Les images télescopiques les plus détaillées de l’Arc n’avaient jamais révélé la moindre imperfection sur sa surface, y compris à l’époque de Turk. Cela avait changé, car le ruban présentait à présent des défauts visibles qui donnaient à son rebord très légèrement courbe un aspect irrégulier, en dents de scie. « Grossis encore dix fois », ai-je demandé, même si nous approchions des limites optiques de l’appareil.

Un autre vertigineux bond en avant. L’image s’est tordue et contorsionnée jusqu’à ce que l’avion applique des algorithmes de correction.

J’ai étouffé un cri de surprise. L’Arc était non seulement imparfait, mais traversé de fissures. Avec des brèches aux endroits d’où s’étaient détachés d’énormes morceaux.

C’était cela qui tombait du ciel : des fragments de l’Arc gros comme de petites îles, certains à une vitesse tout juste inférieure à celle de révolution orbitale, qui brûlaient en pénétrant dans l’atmosphère et dépensaient leur énorme énergie cinétique dans les océans morts de la Terre ou sur ses continents sans vie.

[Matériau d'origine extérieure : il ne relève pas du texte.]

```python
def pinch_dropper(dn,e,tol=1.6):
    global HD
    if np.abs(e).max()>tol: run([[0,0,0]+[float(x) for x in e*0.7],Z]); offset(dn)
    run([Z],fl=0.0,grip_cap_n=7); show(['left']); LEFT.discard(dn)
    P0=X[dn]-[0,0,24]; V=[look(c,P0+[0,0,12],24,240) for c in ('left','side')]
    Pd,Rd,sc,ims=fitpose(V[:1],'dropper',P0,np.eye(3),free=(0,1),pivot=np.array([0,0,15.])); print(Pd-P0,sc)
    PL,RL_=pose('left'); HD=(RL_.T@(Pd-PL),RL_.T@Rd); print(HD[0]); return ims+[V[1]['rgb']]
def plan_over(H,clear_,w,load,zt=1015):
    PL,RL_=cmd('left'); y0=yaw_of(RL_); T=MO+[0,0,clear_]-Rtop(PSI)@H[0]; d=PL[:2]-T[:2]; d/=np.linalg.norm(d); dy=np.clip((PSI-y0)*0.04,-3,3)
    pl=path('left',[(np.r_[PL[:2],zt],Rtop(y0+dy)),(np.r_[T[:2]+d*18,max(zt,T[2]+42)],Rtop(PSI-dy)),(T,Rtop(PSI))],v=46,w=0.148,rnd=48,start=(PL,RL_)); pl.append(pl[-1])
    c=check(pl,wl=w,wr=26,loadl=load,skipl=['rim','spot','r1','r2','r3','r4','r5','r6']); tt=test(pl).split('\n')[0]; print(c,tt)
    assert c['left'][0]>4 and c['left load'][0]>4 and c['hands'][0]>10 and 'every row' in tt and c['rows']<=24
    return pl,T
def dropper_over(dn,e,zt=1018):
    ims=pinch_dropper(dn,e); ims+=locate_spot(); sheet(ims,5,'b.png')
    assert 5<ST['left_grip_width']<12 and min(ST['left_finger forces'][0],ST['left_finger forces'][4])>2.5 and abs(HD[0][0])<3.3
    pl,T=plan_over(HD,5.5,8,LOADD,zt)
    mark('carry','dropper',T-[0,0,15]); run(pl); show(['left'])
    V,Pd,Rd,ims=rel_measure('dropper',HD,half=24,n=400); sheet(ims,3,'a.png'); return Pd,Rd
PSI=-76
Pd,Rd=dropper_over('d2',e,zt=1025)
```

Cela n’aurait jamais dû se produire. Mais nous l’avons vu se produire une nouvelle fois sous nos yeux. Une fissure noire s’est élargie, allongée, en a croisé une autre, et soudain un morceau de l’Arc s’est détaché. Il se déplaçait avec la grâce éléphantesque de sa propre inertie et j’ai estimé qu’il décrirait encore deux ou trois orbites autour de la Terre avant de finir par tomber et s’embraser dans l’atmosphère.

J’ai regardé Turk, qui m’a regardée. Nous n’avions pas besoin de dire quoi que ce soit. Lui et moi savions ce que cela signifiait : que la porte d’accès à Équatoria était définitivement fermée. Que notre plan avait échoué. Que nous n’avions nulle part où aller.